COPD causes the air in the lungs to be exhaled at a slower rate and in a smaller amount compared to a normal, healthy person (obstructive defect). The amount of air in the lungs will not be readily exhaled due to either a physical obstruction (such as with mucus production) or airway narrowing caused by chronic inflammation.

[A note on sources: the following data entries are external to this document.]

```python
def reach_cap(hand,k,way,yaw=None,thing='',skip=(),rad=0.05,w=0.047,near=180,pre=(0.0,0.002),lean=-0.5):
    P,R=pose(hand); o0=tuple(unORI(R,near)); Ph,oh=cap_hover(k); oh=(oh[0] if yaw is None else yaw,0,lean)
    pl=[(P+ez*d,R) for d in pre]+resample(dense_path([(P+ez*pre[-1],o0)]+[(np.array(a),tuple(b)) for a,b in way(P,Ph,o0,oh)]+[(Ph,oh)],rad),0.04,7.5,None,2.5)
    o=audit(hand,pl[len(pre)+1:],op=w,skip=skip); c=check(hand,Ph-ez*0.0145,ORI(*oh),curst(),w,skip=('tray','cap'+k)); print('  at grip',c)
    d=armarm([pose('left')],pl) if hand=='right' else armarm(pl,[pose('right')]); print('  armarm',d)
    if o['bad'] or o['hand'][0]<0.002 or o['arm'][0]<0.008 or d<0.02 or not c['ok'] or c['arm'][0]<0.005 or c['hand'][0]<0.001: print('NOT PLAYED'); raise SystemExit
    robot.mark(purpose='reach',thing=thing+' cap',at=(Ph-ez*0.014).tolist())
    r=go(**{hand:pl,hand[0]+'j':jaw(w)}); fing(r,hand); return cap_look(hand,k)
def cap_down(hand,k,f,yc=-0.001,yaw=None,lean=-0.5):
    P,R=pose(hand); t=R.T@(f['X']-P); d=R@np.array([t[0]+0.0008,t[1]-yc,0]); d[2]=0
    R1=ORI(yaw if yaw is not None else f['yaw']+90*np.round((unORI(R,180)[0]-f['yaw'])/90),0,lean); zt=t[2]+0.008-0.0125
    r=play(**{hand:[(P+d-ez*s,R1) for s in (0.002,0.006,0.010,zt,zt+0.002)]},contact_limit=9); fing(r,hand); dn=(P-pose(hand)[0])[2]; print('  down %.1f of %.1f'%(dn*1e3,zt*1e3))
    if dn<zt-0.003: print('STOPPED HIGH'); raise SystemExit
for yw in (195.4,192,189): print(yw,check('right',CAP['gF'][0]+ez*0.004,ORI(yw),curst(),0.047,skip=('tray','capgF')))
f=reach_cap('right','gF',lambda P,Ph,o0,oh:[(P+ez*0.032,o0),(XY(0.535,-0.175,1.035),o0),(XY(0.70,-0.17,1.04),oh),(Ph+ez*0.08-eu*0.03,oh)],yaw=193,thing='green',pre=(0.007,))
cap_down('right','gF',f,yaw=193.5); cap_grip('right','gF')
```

FEV1 to FVC ratio (FEV1/FVC) less than 70% (or less than the 5th percentile) with compatible symptoms and history, is diagnostic of COPD.

27
Q

Differential of Shortness of Breath in Middle-Aged Man Who Smokes

A
  • acute bronchitis
  • asthma
  • COPD
  • lung ca
28
Q

COPD

A

A worsening winter cough could indicate COPD because breathing cold dry air causes constriction of the airways and obstructs air flow. In addition, shortness of breath mostly with activity, a history of heavy smoking, and the absence of orthopnea or paroxysmal nocturnal dyspnea (PND) all argue for a diagnosis of COPD. Although dyspnea is a relatively nonspecific finding, dyspnea with exertion is a cardinal symptom of COPD. COPD develops slowly over years, so most people are at least 40 years old when symptoms begin and cigarette smoking is the most commonly encountered risk factor for the development of COPD. The risk is dose-related.